“Hannaford was confined to a wheelchair. You can see it in the way his legs have atrophied. He couldn’t have walked across the room himself—”
“Why couldn’t he have been sitting in the chair?”
The chair was an antique wing back, standing against the hearth about a foot from where the head now rested—but not where the head had rested when it had been smashed. Gregor was sure of that. The raw facts of the case were easy to see, even at a superficial glance. There was the body with its shattered skull. There was the wheelchair in the far corner of the room. There was a large black bust of Aristotle, made of marble and smeared with blood along the base. A great deal of blood.
“The chair,” Gregor said, “is what he stood on.”
“What?”
“The chair is what he stood on,” Gregor insisted. “Or she. You can see it. It was in that corner before, where the indentations are. The bust was what killed him?”
“There has to be an autopsy, Demarkian. You know that.”
“Of course I know that. But there’s a lot of blood—a lot of blood. His heart must have been beating when his head was smashed. Otherwise, there wouldn’t be nearly so much. And look at what you can see of the wound. It’s nearly flat.”
“So?”
“So, if someone had picked it up and hit him in the normal way, they would have hit with the edge. There’d be an edge line. There isn’t one. Try picking up that thing and aiming it at something. See what it makes you do. It must weigh fifty pounds.”
“Forty,” Jackman said.
“It had to have been dropped right on top of him, John. That’s the only way the wound would be flat. Why was he moved?”
Jackman stirred uneasily. “We don’t know. The daughter found him—Bennis. She found them both.”
“Both?”
“Mrs. Hannaford was in here when Bennis Hannaford came in. She’d picked up her husband’s head and was cradling it in her lap. At least, that’s what Bennis Hannaford says.”
“What does Mrs. Hannaford say?”
“Nothing.”
“Nothing?” Gregor raised his eyebrows, but Jackman was turning away, looking back into the room and at the scene. There was so much blood soaked into the rug at the edge of the hearth that even from a distance that spot looked wet. Robert Hannaford didn’t bear looking at. Gregor put his hand on John Jackman’s arm and said, “He’d have been drugged. He’d have had to have been.”
“Drugged,” John Jackman repeated.
“As I said, I’d never met him. But I’ve talked to people who knew him, and I’ve talked to him. He was a vigorous old man. He wasn’t senile and he had a temper. Nobody could have dragged him out of that wheelchair and across the room if he wasn’t drugged.”
“Nobody around here looks like they’re on drugs,” Jackman said. “One of them looks like he has AIDS, but that’s not the same thing.”
“This is a house full of rich people, John.”
“Meaning they all go to psychiatrists and get Valium? Maybe.”
“And there are two invalids,” Gregor pointed out, “or were. There may be painkillers around. I don’t know the nature of Mr. Hannaford’s disability.”
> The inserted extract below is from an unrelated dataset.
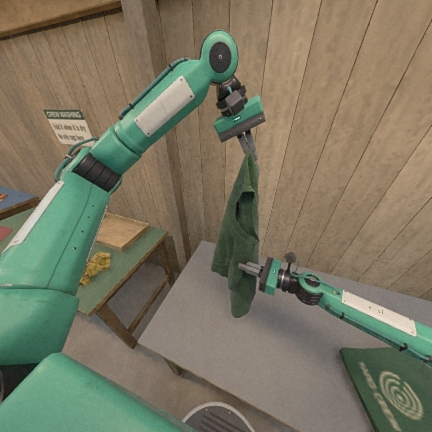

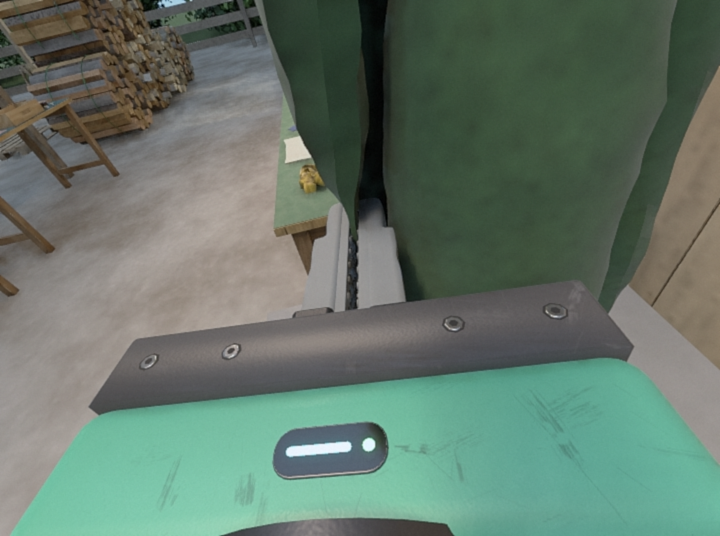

“As far as I’m concerned,” Jackman said, “you know entirely too much. Is there anything else, Mr. Demarkian? Mrs. Peacock in the conservatory with the candlestick? Anything?”
“Did you find a briefcase?” Gregor asked.
“No,” Jackman said.
Gregor almost hated to do it. He could only remember one case like it, in Yellowstone Park in 1971. It shamed him a little to remember how excited it had made him: not potential spies or low-rent drug dealers or even homicidal maniacs, but real people pushed to the edge and over. Pushing themselves over, to be honest. That was how it happened.
In this case, Robert Hannaford himself may have done the pushing. He sounded to Gregor like a man who played dangerous games on a regular basis. But whoever had done the pushing, here they were.
He pointed across the room toward the body and said, “Do you see that thing on the floor? That flat metal thing?”
“What thing?”
“It’s buried in the carpet to our side of the patch of blood.”
Jackman gave Gregor an odd look, but he put on a pair of white cotton gloves, crossed the room, and knelt where Gregor was pointing. A moment later, he stood up again, holding a piece of tin about the size of his palm. It was a very flimsy piece of tin, and old. It had begun to crumble around the edges.
“What is this?” he said.
“I don’t know,” Gregor said. “I know what it looks like. There are Christmas decorations on the walls outside. Old-fashioned bells and angels. They’re made of that kind of tin. But they’re the wrong shape.”